僕は立派な医者になって、周りから先生ありがとうございました!と感謝されて、難しい手術もこなして、あの先生の右手は神の手だ!と言われる。

そんな将来を妄想して自分を保っていた。



時は経ち34歳になった俺。

一昨日の事だった。俺は解剖室に入る前に自分の格好をチェックするために鏡を見て思った。

えっ、誰?このお肉屋さんか魚屋さん?

手術着の上から魚屋さんが着てるようなビニールの寸胴の前掛けをして、長靴を履き、顔はガスマスクとゴーグルをして手袋は二重。

解剖室に入ると納体袋に入った腐敗が進んだご遺体が運び込まれてくる。

俺の専攻が腐敗が進行したものや、損壊が酷いご遺体だから仕方ないけど…それにしても…学生の頃に描いていたものと何もかもが違っていた。

この遺体を解剖したところで感謝されるわけでもなく、命を助けていただいてありがとうございます!なんて言葉もない。

優秀な助手や看護師に囲まれて、さすがです先生!なんて言葉があるわけでもない。

あるのは、必死にウジ虫やハエを観察している僕に若い刑事が、これで何が分かるんすか?というどーでもいい質問だけ。

何かが違う。

思ってたのと違う…。

難しい手術で活躍するはずの神の右手は…今や溶けかかった脳を取り出しスライスしたり、臓器を取り出してみたりと…悪魔の右手になってしまった気分だ。
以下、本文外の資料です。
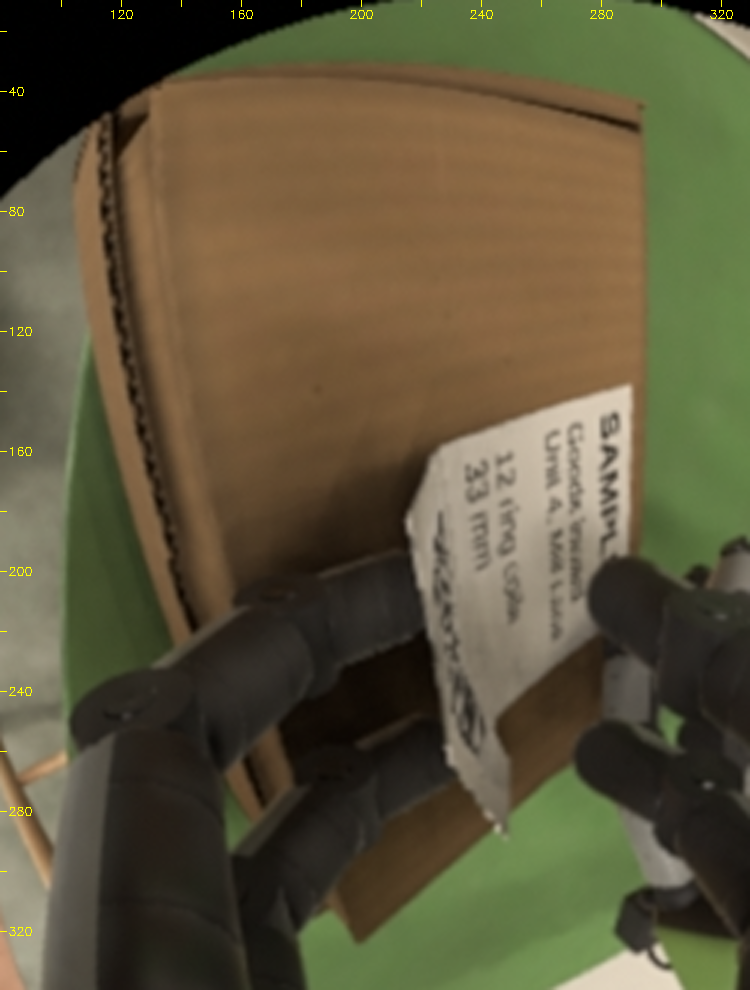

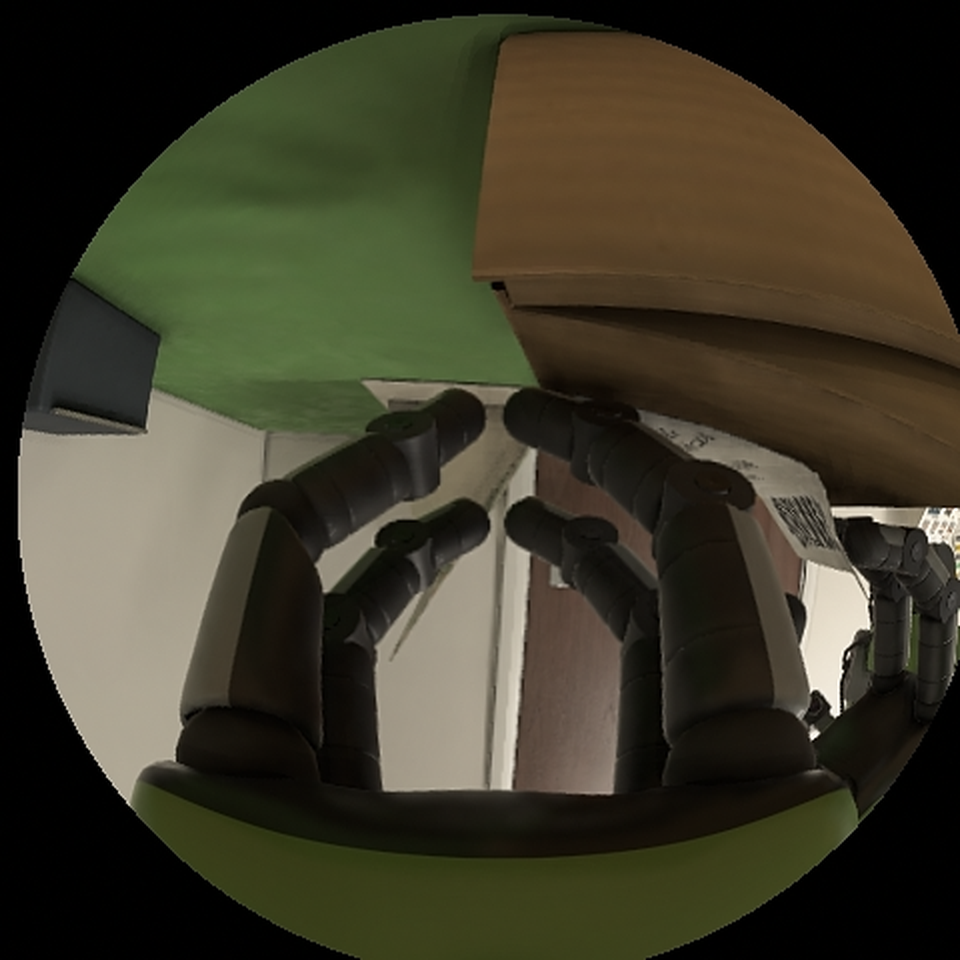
最近の俺は、人の死に対して免疫ができてしまったと感じる事が多い。遺体に対して何も思わないし、珍しい死因であれば、論文のネタになると喜ぶ自分がいる。今俺が住んでいる部屋は事故物件で、たまに不思議で奇怪な事が起きる。しかし、それを特に怖いと感じる事も無い。そんな自分がちょっとだけ嫌だ。




最近、俺は思う事がある。

俺にもし恋人がいて、その恋人が自分の彼氏は医者なんだと誰かに自慢する。その自慢された人たちは、俺が思い描いた命を助ける医者を想像するだろう。彼氏もそんな医者を想像しているかもしれない。

だけど、現実は魚屋さんスタイルで遺体を診るだけ。命を救っているわけでもない、医者とも言えない医者なのだ。


今、バイトで入っている消化器内科での仕事をしている時だけ、俺はまともな医者になった気分だ。

そんな卑屈な気持ちで、恋人に自分の仕事を誇る事ができるだろうか。



そんな事を最近ずっと考えていた。答えは出てないけど。

でも、間違いか正解かなんてどうでもいいのかもしれない。これじゃなきゃいけないと強く思うだけでいいんじゃないかなと。

菅田将暉のまちがいさがしを聞いて、影響を受けやすい俺はそう納得した。


今日のnoteはまとまりがない、なんかただの愚痴をダラダラ書いてるだけになってしまった気がする。

こんな時は…新大阪の温泉に行って、若いリーマンの裸を拝むか、ウリ専でイケメンリーマンを指名するか…とにかくストレスを発散させないといけないと思うだけ。